Could electronic vehicle finance contracts finally become a dealership norm as giants Toyota Financial Services and Ford Motor Credit Co. join other captive finance companies in adopting e-contracting?
Are e-contracts finally catching on?
Electronic contracts are speedier than paper, which helps dealerships get funded faster. And they're more accurate because customer data must be entered only once to populate multiple fields, thus reducing typographical errors. Record storage is easier, too.

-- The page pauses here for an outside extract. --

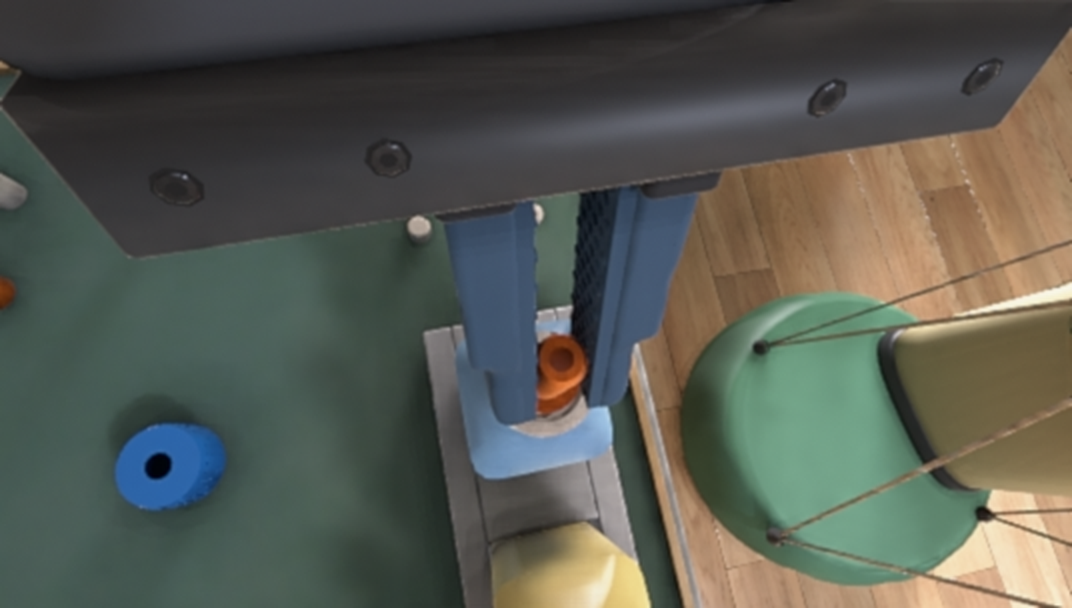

E-contracting has been around since at least the mid-1990s, but the practice has been slow to catch on despite the benefits. Lenders didn't want to switch to e-contracts until dealerships were willing to sign up, and dealerships didn't want to sign up with only a few lenders participating. That situation is starting to change.
"For us, this is brand-new," says Mike Groff, senior vice president of sales, marketing and product development at Toyota Financial Services.
Toyota Financial Services, which services the Toyota, Lexus and Scion brands, is signing up dealers and rolling out e-contracting nationwide this year after launching a pilot program last year. Development work took place over the past two to three years, says Groff, who will become CEO of Toyota Financial when George Borst retires at the end of this month.
The captive's monthly electronic vehicle finance contract volume this year grew from about 500 in January to 15,000 in June, or about 15 percent of total volume, he says.
Groff says several factors have slowed industrywide adoption of e-contracting, including:
- Costs for dealers and lenders to develop processes, especially during the recession.
- Ease of use and integration with multiple computerized systems.
- Lack of e-contracts for leases at some lenders.
- Lack of electronic documents related to a vehicle sale other than the finance contract.
Also hampering widespread adoption of e-contracts has been a perception on the part of auto buyers that their personal information is safer when documents are signed in person, F&I experts say.
But Brad Rogers, COO of RouteOne, says the outlook for e-contracting is improving. The company, which routes credit applications electronically between dealerships and lenders, also offers e-contracting.
Rogers says RouteOne's e-contracting volume more than doubled in the first half of this year to about 250,000, from fewer than 100,000 in the 2012 period. Through mid-August, booked e-contracts were more than 300,000, with 3,721 dealerships enrolled, the company says.
"We will blow past half a million e-contracts in 2013," Rogers said in July, although he declined to break out volume by lender. RouteOne is a joint venture among Ally Financial Inc., Ford Credit, TD Auto Finance and Toyota Financial Services.
Ford Credit rolled out e-contracting nationwide last year, after starting with a pilot program in 2006. The company doesn't disclose e-contract volume, spokeswoman Margaret Mellott says.
Ford Credit should easily book more than 1 million finance contracts in the United States this year. Through the first half, the company originated about 540,000 loans and leases, representing 37 percent penetration of Ford and Lincoln dealer volume.
Other captive finance companies are adopting e-contracting, too.
BMW Group Financial Services says more than half its 339 U.S. BMW-brand dealers have signed up for e-contracting. BMW stores that participate used e-contracts for about 75 percent of their volume in 2012, says Steve Swecker, BMW Financial's general manager of sales analytics.
GM Financial, General Motors' captive, offers e-contracting through DealerTrack Technologies and is implementing it on the RouteOne platform, spokeswoman Chrissy Heinke says. However, "dealer adoption is poor" she said last week, and e-contracting makes up "1 percent or less" of GM Financial's volume.
Mercedes-Benz Financial Services, as a preliminary step to e-contracting, adopted a system for electronic documents last year called eValidate. The system reduces data-entry errors and increases the accuracy of information on vehicles and pricing.
VW Credit Inc., the captive finance company for Volkswagen and Audi dealers, is planning to roll out e-contracting software to dealers in some states by year end, the company says. VW Credit originated 404,947 contracts in 2012.
Some banks also are doing some e-contracting. Regional auto lender SunTrust Banks Inc. of Atlanta said e-contracting via dealers has picked up in the past 18 months after being introduced several years ago.
"There has been a slow but steady ramp-up in the use of this option," says Rocky Waldrop, senior vice president for dealer finance. He says e-contracting still represents a "small percentage" of total consumer auto finance contracts.
Chase Auto Finance uses a validation tool as a precursor to eventual e-contracting similar to Mercedes-Benz Financial. But Chase Auto doesn't offer e-contracting as such, a spokesman says.
Still, RouteOne's Rogers says e-contracting is reaching critical mass.
"If you've got a dealer's captive, that's -- what? -- 25 to 50 percent of their business depending, plus another four or five lenders that each do 10 percent of their business," he says. "Now, it's significant enough to a dealer's business."